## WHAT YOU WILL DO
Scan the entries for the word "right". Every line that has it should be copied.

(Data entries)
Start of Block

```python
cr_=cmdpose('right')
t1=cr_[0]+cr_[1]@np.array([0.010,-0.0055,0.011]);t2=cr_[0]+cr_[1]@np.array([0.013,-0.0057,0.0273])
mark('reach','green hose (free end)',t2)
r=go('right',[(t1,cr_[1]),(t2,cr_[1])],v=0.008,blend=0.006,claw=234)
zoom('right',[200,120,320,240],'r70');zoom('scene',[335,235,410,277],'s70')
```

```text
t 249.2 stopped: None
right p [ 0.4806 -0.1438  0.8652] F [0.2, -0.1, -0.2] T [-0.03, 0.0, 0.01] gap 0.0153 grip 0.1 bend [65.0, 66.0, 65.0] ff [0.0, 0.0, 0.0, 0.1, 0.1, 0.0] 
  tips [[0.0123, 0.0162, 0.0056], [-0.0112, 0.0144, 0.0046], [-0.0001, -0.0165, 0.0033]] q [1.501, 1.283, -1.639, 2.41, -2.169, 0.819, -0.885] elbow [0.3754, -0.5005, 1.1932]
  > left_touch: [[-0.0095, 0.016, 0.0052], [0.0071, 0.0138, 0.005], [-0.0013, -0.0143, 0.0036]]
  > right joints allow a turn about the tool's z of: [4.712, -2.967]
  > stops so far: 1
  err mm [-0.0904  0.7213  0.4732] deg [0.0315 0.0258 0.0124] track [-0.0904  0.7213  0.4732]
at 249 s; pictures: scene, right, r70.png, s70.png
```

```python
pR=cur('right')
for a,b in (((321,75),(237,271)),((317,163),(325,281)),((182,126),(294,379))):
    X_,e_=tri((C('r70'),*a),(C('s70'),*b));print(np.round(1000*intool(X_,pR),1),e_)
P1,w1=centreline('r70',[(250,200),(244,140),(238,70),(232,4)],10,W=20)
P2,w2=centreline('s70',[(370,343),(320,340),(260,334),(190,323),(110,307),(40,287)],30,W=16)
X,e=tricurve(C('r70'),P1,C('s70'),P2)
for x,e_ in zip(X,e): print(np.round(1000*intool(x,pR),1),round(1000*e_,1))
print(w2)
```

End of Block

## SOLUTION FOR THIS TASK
cr_=cmdpose('right')
r=go('right',[(t1,cr_[1]),(t2,cr_[1])],v=0.008,blend=0.006,claw=234)
zoom('right',[200,120,320,240],'r70');zoom('scene',[335,235,410,277],'s70')
right p [ 0.4806 -0.1438  0.8652] F [0.2, -0.1, -0.2] T [-0.03, 0.0, 0.01] gap 0.0153 grip 0.1 bend [65.0, 66.0, 65.0] ff [0.0, 0.0, 0.0, 0.1, 0.1, 0.0] 
  > right joints allow a turn about the tool's z of: [4.712, -2.967]
at 249 s; pictures: scene, right, r70.png, s70.png
pR=cur('right')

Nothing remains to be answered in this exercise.